Von Don Michael Gurtner*
Frage: Das bedeutet zusammengefaßt: Die Kirche ist nicht als Opposition zur Welt zu sehen, aber doch als eigenständige, der Welt letztlich übergeordnete Größe?
Antwort: Richtig. Das eben Dargestellte bedeutet mitnichten, daß die Kirche gleichsam die protektive Oppositionsrolle einnehmen und alles Weltliche erst einmal präventiv ablehnen sollte. Ganz im Gegenteil: Wenn die Kirche von vorneherein alles Weltliche per se als schlecht ablehnen würde, dann würde sie sogar ihren eigenen Anliegen schaden. Denn wenn die Kirche auch dort ihr Nein sagt, wo es gar nicht nötig und nicht gerechtfertigt ist, dann hat ihr Nein auch dort weniger bis gar kein Gewicht, wo sie es tatsächlich sprechen muß. Weil dann alle sagen: „Die Kirche hat ja da und dort auch nein gesagt, also sagt sie auch diesmal nein, weil sie eh immer und zu allem nein sagt.“ Das ist die große Gefahr, wenn man sozusagen zu streng ist und die Ausgewogenheit abhandenkommt. Dann wird das gerechtfertigte Nein auch nicht mehr ernst genommen und verliert an Gewicht. Bleiben die Urteile der Kirche hingegen gerecht und sagt sie ja, wo sie nicht unbedingt nein sagen muß, so hat auch ein negatives Urteil, wenn es nötig ist, mehr Gewicht.

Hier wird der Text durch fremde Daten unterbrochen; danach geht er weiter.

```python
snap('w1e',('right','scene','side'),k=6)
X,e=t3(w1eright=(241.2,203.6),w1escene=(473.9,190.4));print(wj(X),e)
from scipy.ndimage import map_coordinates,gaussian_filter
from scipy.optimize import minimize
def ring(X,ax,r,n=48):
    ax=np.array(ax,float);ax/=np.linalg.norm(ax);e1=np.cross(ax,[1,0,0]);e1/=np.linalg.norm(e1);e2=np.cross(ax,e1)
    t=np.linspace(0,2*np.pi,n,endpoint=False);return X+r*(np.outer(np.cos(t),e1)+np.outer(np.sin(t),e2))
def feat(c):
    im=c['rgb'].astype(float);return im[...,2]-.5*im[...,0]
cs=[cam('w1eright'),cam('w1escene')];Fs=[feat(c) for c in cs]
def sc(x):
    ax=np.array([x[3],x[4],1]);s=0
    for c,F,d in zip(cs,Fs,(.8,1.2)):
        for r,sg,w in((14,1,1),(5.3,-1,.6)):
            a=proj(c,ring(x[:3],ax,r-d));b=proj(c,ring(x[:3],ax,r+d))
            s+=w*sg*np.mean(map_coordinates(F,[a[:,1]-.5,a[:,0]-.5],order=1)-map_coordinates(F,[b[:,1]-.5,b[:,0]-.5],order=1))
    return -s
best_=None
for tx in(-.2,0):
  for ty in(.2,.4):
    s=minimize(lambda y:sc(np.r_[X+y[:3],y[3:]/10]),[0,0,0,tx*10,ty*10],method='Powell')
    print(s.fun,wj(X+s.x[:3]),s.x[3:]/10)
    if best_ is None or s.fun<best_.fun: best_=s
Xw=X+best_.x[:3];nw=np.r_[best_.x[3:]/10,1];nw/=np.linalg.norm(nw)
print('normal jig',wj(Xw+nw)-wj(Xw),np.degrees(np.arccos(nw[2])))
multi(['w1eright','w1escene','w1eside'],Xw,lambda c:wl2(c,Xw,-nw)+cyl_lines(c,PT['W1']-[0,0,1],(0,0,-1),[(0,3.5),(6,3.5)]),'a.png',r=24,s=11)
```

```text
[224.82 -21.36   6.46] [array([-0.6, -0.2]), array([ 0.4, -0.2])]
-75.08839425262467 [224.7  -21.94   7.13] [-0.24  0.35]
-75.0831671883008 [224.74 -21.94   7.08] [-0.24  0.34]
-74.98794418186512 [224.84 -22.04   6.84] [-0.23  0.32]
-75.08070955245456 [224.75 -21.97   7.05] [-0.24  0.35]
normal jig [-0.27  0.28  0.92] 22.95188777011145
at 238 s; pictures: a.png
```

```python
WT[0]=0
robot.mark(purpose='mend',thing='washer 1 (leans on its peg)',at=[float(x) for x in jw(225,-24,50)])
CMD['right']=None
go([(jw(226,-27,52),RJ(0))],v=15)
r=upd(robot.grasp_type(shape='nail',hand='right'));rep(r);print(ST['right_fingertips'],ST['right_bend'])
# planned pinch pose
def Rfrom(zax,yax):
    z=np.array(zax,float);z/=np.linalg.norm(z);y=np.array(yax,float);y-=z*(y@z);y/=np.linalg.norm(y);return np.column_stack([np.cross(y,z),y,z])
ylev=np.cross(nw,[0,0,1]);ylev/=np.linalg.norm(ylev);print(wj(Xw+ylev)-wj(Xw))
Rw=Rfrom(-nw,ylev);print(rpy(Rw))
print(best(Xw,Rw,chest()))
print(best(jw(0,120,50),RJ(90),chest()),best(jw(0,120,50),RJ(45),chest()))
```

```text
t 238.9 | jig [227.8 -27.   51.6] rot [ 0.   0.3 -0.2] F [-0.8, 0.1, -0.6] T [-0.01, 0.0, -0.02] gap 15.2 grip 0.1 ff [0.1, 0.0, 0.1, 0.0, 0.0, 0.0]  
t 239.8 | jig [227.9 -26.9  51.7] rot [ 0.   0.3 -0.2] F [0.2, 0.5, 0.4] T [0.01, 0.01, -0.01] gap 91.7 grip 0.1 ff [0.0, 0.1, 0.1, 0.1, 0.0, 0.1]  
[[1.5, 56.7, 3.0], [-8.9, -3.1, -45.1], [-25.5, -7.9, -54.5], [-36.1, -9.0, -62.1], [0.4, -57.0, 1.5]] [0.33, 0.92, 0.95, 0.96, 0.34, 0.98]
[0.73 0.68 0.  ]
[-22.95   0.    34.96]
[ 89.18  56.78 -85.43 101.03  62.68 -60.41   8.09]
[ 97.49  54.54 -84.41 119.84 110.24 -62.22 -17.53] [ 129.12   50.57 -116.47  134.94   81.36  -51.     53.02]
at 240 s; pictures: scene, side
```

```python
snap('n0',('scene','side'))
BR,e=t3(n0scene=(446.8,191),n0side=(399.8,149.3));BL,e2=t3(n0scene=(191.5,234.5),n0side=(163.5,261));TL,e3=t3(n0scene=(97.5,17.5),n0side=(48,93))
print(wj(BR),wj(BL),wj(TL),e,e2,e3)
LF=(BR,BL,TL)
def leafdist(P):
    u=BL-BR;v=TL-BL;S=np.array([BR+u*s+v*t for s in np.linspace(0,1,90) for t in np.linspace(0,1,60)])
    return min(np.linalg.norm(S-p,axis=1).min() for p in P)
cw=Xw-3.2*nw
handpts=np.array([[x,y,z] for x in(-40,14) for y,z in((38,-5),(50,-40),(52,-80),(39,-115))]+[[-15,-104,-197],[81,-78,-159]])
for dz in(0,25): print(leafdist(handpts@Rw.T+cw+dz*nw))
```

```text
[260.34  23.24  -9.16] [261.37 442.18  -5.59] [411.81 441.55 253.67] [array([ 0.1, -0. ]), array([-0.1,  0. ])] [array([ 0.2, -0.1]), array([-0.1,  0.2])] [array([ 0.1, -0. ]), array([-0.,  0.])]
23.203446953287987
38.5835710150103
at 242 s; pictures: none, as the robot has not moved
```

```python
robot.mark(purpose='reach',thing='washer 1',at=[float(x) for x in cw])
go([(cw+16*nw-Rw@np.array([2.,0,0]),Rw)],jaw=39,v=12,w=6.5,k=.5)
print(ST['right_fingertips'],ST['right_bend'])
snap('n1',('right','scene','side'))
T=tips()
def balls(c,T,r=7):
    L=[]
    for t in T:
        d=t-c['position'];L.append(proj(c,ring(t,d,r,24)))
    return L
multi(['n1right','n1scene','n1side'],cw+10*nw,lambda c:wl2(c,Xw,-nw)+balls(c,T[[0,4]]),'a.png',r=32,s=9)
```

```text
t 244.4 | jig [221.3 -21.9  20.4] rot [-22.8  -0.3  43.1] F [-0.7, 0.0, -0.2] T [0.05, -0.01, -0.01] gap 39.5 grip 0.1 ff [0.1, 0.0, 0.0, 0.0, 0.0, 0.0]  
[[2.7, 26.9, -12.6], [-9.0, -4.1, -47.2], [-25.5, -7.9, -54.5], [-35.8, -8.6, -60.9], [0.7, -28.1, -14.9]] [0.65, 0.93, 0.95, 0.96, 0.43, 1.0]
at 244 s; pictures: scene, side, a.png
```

Freilich kann es noch andere Gründe geben, weshalb man das Nein der Kirche zu gewissen Dingen nicht akzeptieren will, beispielsweise, weil man der Kirche generell keine Bedeutung beimißt, aber dann wird man ohnedies nie ernst genommen, egal, was man sagt oder tut.
In der gegenwärtigen Kirchenkrise ist aber leider die gegenläufige Tendenz zu beobachten, die noch fataler ist als ein übertriebenes Nein: nämlich zu allem ja und amen zu sagen und alles brav abzunicken, was Welt und Politik vorgeben, um allen irgendwie zu gefallen und auch überall „mitspielen“ zu dürfen im großen Weltentheater: weil eben vor der Welt nur ein Ja als „gültige“ Antwort gilt.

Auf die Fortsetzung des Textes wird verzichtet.